This had admittedly become one of the dullest, most uninspired and incompetent of contested takeover battles for a long time. Yet by any standards yesterday's events were extraordinary. Enterprise began the morning a rank ten to one outsider. Virtually every independent analyst in town had come out against its bid and the general opinion was strongly that it would fail.

By coincidence rather than design Enterprise is due to hold its 10th anniversary party in St James's Square on Friday - the day the bid closes. It looked destined to be a sombre affair, an occasion for recriminations. How could Enterprise, widely regarded as Britain's most thoroughbred oil independent, have lost to a disreputable old nag like Lasmo?

How indeed? The thought was clearly too much for Mr Hearne and his equally proud merchant bank adviser, SG Warburg, to contemplate. Reputations, as well as heads, were on the line. So they decided on the only course that could save them, a market raid. This is always a high-risk strategy. The hope is that enough shares are secured to tip the balance in the bidder's favour. The fear is that it will be insufficient to do the trick and the bidder will be left nursing big losses on an unwanted share stake.

So how to interpret yesterday's raid? A last desperate throw of the dice or the all-important clincher? Certainly the manner of its execution has so outraged and angered institutional shareholders excluded from the buying binge that it might well prove counter-productive. Those initially minded to accept might reject in a fit of pique. Worse, it seems PDFM, which as Lasmo's largest shareholder was always going to be the key, was able to offload up to a half of its 17 per cent stake at 169p a share, a cash price most other institutions would have killed for.

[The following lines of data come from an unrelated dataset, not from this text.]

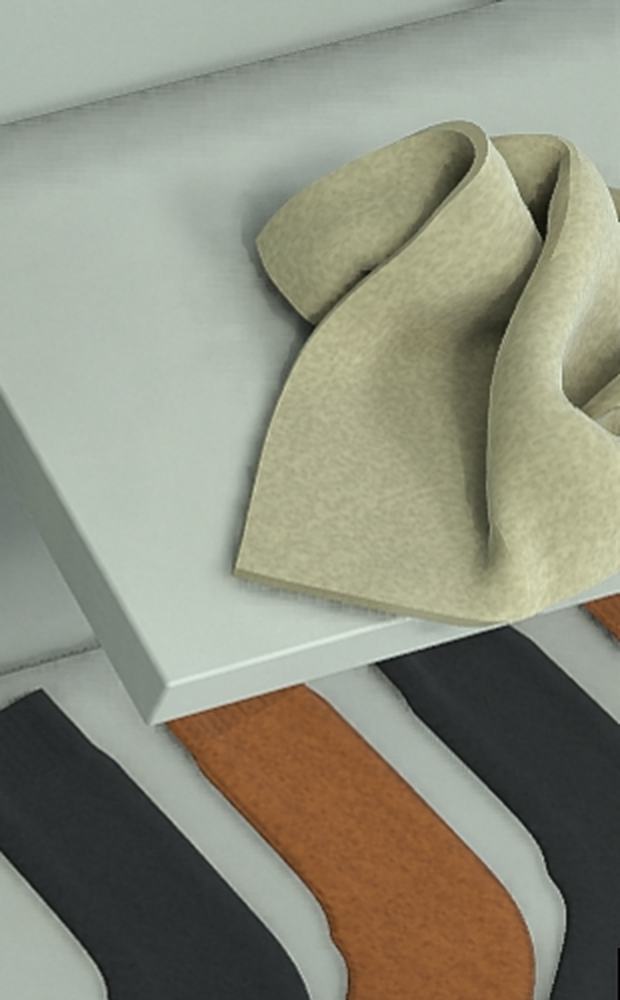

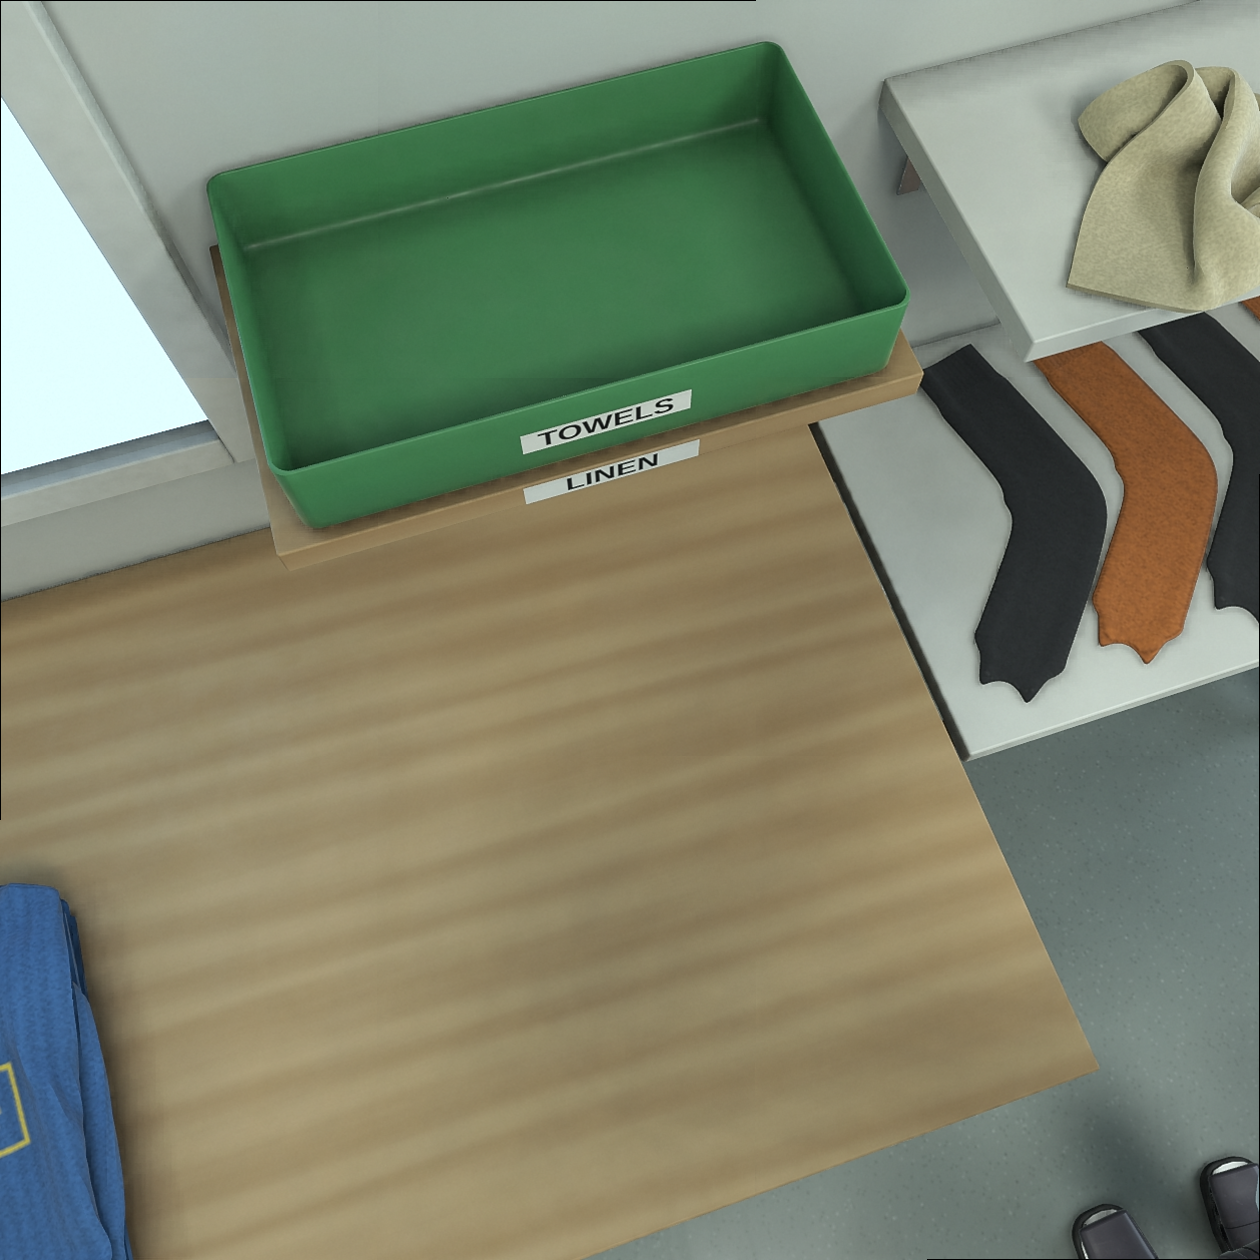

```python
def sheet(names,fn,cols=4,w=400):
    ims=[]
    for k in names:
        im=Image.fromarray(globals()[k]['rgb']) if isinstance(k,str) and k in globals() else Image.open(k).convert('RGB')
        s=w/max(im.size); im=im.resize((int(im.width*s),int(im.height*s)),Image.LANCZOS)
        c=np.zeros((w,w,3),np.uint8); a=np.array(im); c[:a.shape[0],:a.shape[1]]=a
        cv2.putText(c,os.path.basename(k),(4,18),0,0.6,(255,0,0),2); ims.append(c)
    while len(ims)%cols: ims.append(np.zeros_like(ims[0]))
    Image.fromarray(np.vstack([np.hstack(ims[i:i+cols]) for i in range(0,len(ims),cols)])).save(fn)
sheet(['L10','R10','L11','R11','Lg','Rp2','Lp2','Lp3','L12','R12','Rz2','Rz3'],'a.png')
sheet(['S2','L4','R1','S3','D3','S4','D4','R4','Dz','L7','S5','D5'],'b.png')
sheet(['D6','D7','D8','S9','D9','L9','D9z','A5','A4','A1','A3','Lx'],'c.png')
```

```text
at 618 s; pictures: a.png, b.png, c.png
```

There can of course be no question of Warburg Securities having offered cash for half the stake in return for the other half being assented; such preferential treatment would breach virtually every rule in the book. Enterprise still doesn't know for certain which way PDFM will jump. Lasmo could conceivably still end up with the last laugh. This is unlikely, however. It is in the nature of transactions like these that the other half will now swing Enterprise's way. Whether it is enough is anyone's guess; Warburg clearly thinks it is or it would not have embarked on such a strategy.

Whether nay or yea, it's bound to prompt fresh calls for a change in the rules. After all, PDFM will have ended up with the part-cash bid the rest of the City wanted. On the other hand, though, PDFM backed its judgement in building up such a large stake in Lasmo, buying shares at prices others dismissed as crazy. Its investment strategy now looks inspired. If it finds itself in a privileged position, that is partly because it has worked hard to get there.